Adirondack Council Celebrates the 125th Birthday Of the Adirondack Park
By Kyle Plaske
Adirondack Council Clarence Petty Intern - Albany Office
This year marks the 125th anniversary of the Adirondack Park! On May 20, 1892, the New York State Legislature and Governor Roswell P. Flower created the Adirondack Park Enabling Act which essentially created the Park’s Blue Line boundary.
Sadly, after the Europeans arrived, a short history of the Adirondack region is a story of natural resource exploitation. But these events compelled forward-thinking conservationists to work to protect those resources and led to the Adirondack Park we know and love today. A place with breathtaking landscapes, rare ecosystems, pure waters, magnificent and adorable wildlife, expansive Wilderness areas, and unique communities.
Come along as I tell the story of our Adirondack Park to celebrate its 125th Birthday!
The first users of the Adirondack landscape were two Native American tribes, the Mohawks and the Algonquins. However, it is up for debate whether either tribe actually settled in the Adirondack mountains due to their harsh climate and rugged landscape. Nevertheless, the tribes did use the lands for hunting and fishing, and as a thoroughfare to other areas of the state. In fact, it has been said that the word "Adirondack" means “Barkeater” or "those who eat trees" in the language of the Mohawks. It is assumed by many to be a pejorative term used to describe the Algonquins that settled to the North.
Beginning in the early 1600s, European explorers struggled for control over the region’s waterways, valuable fur trade and plentiful timber. This also marked the beginning of nearly three centuries of relentless deforestation in the Adirondacks. Great white pines along the region’s lakeshores were taken for shipbuilding, and other softwoods were cut to construct major French and British forts. While the Europeans fought over the region’s water routes – essential for navigation and commerce – the Adirondack wilderness was generally viewed as a wasteland. Its winters were long and cold, and its rough mountainous terrain rendered travel difficult.
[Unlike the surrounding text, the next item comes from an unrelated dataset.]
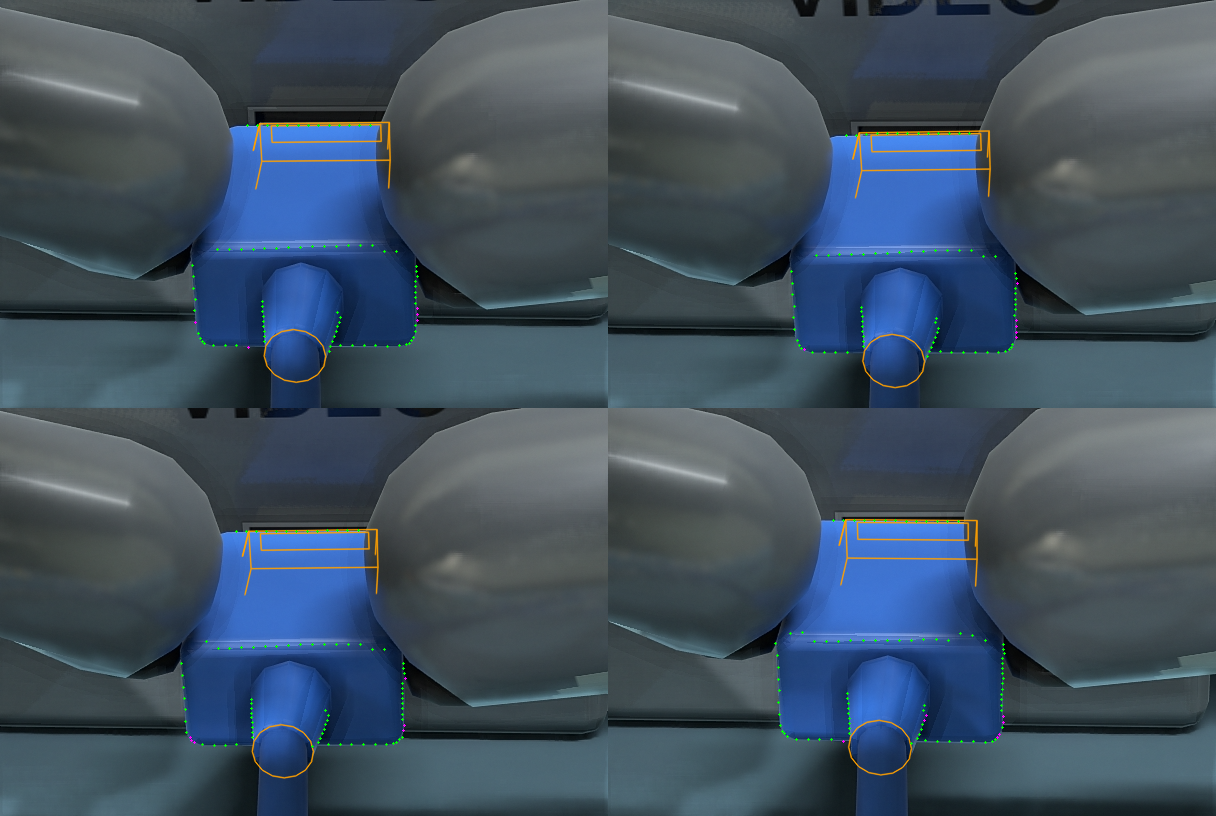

At the end of the Revolutionary War, soon after reclaiming all the lands once held in the hands of the British Crown, the state began auctioning off tracts of Adirondack forestland for next to nothing per acre. The state also established “military tracts,” which it offered up as bounty lands to soldiers who fought in the Revolution. But because of the remoteness of the Adirondacks – and likely because of the day’s attitudes toward wilderness, in general – few people took up the offer. Until the early 1800s, the Adirondacks remained little explored and largely uninhabited.
By the early 19th century, as the gears of the Industrial Revolution began to turn, wealthy industrialists began to view the Adirondack wilderness as a money making opportunity. Huge swaths of forestland near the region’s eastern fringes were bought up by the timber industry and promptly decimated. And while the timber companies removed only softwoods, the iron industry did not discriminate: they cut down any and all kinds of trees they could find and used the wood to make charcoal used to fire its iron smelting operations.
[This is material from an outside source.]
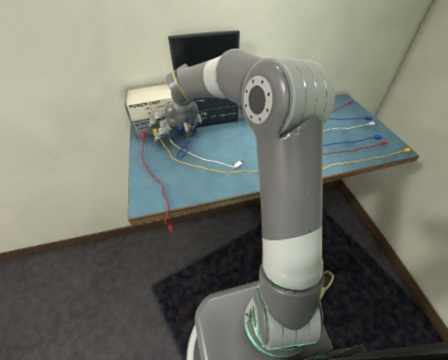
In the early to mid-1800s, lumbering was difficult and dangerous work. Using crude axes and handsaws, lumbermen worked round-the-clock through the cold winter months, clear cutting entire conifer, spruce, pine, and fir forests. The logs, cut into thirteen-foot lengths, would then be floated down the region’s major rivers to the sawmills during the springtime flood. The lumbermen’s hard work earned the timber industry enormous profits, and by mid-century, New York State was producing one fifth of the nation’s timber.
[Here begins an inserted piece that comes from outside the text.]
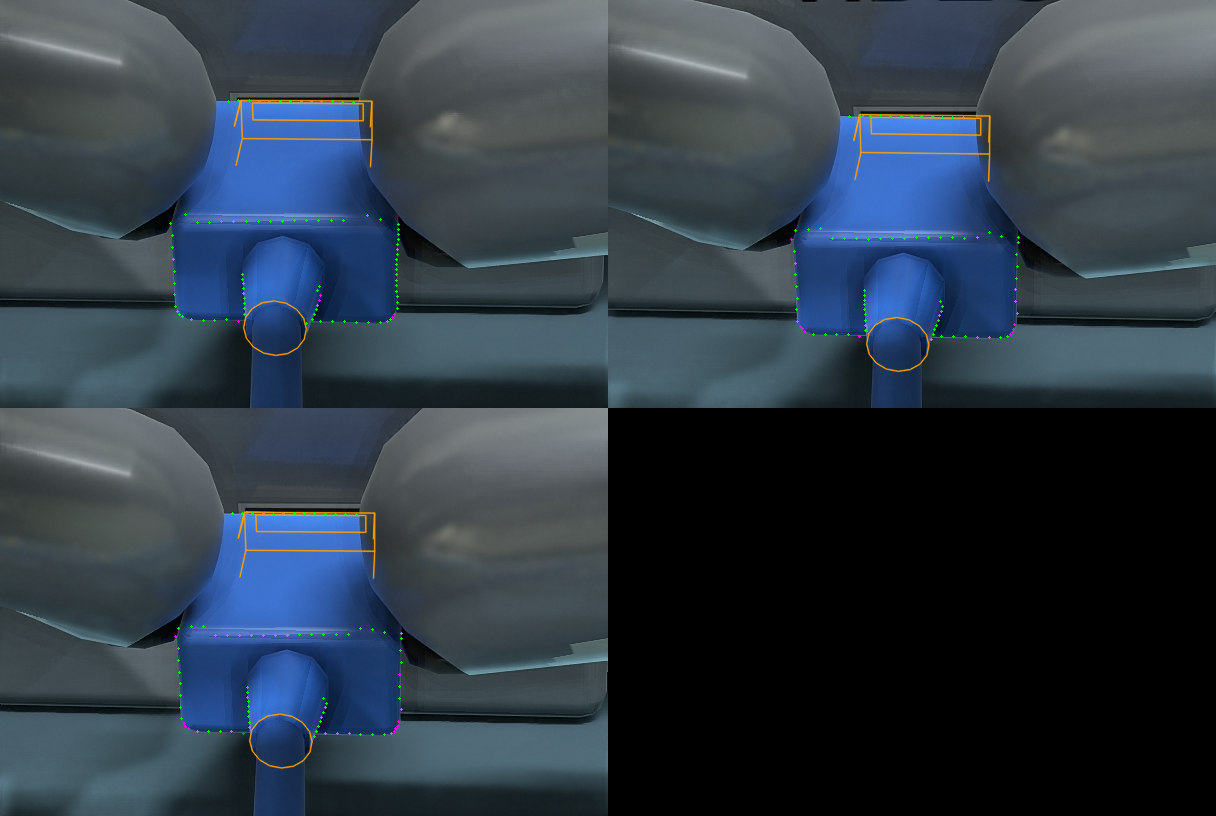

Unrestrained by regulations, the Adirondack region quickly became a stomping ground for wealthy industrialists hungry for profit. Advances in the paper pulp industry began to exacerbate the region’s widespread deforestation, and the advent of railroads brought even the most remote corners of the Adirondacks within industry’s reach.
Also in the 1830s, wealthy travelers began seeking refuge from New York City’s industrial-driven noise and pollution and started visiting the Adirondacks by rail. These vacationers traveled north, and for the first time, the destruction wrought by deforestation was laid bare to public view.